Ask An Attorney: Handling Online Physician Reviews
My general practice partner and I have noticed an increase in the number of patients who review their doctors online. How do we handle an online review?
In an age where patients can (and do) rate their health care providers as they would restaurants and retail stores, online reviews are an increasing reality for medical practitioners. Sites like Yelp, Vitals, RateMDs, Healthgrades and Zocdoc are just a few of the growing number of places patients can rate their health professionals online. Knowing whether and how to respond to online reviews is critical for those in the health care industry.
The good news is patients like their providers, and the vast majority of online reviews are positive. However, a negative review criticizing a health care provider’s care and treatment could damage a practitioner’s reputation or influence prospective patients.

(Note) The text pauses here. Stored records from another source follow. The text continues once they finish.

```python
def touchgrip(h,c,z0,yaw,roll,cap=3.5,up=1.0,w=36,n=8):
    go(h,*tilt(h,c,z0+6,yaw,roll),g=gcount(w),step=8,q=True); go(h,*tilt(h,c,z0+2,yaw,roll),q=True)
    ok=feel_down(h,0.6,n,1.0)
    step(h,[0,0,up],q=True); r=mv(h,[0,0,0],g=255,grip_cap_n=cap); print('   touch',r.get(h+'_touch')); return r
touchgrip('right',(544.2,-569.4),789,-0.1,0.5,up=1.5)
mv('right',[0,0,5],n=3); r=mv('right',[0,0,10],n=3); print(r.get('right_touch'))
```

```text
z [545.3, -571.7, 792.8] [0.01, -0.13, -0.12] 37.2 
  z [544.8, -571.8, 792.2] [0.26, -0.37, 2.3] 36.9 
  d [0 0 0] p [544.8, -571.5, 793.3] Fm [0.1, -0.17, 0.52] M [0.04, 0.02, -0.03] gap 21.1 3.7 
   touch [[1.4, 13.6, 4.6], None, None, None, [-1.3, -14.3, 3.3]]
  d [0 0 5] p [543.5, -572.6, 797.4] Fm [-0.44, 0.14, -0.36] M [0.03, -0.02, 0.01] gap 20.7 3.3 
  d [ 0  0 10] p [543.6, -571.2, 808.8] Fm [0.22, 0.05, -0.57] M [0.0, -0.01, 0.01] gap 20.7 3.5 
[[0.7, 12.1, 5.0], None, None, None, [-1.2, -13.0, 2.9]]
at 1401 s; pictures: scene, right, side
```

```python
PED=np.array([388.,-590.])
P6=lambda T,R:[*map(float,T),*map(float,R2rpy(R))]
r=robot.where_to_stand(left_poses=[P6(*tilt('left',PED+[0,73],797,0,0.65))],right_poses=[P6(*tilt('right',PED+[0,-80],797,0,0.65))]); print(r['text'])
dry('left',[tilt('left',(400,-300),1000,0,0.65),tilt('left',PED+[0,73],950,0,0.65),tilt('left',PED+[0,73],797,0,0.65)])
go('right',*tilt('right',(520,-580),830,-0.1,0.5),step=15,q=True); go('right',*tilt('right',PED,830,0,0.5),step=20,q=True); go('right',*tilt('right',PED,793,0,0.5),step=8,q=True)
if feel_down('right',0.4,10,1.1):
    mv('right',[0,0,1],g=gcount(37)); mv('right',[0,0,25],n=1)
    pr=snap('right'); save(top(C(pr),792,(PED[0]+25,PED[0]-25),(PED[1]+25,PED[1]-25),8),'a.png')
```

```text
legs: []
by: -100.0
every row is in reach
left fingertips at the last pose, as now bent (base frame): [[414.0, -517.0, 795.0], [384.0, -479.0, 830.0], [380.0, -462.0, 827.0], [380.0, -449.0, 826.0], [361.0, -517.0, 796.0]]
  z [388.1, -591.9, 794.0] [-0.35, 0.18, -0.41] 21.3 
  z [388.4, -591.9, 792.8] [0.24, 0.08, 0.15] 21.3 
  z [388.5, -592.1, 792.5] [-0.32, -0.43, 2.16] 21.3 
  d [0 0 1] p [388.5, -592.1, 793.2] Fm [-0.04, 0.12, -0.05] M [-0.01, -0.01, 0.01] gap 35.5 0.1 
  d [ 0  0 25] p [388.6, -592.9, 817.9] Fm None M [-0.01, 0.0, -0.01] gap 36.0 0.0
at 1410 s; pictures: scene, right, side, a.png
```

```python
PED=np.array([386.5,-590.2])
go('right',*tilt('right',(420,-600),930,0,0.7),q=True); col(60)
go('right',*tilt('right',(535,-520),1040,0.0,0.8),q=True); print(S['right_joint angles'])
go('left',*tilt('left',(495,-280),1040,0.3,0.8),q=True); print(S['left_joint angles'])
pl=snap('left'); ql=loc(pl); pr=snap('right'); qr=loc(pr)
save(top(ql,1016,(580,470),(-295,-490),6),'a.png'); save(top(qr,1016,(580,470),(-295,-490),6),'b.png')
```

Upon reading a particularly glowing or critical review, a provider may be tempted to respond to the reviewer. However, publicly responding to an online review is a delicate matter for a medical professional.
In acknowledging an online review, it is essential to remember that state and federal confidentiality and privacy laws restrict a provider’s ability to respond. Under the Health Insurance Portability and Accountability Act (HIPAA), even acknowledging the reviewer is a patient constitutes a violation. Health care providers may speak generally about the way they treat patients, but are not permitted to reveal individual patient health information.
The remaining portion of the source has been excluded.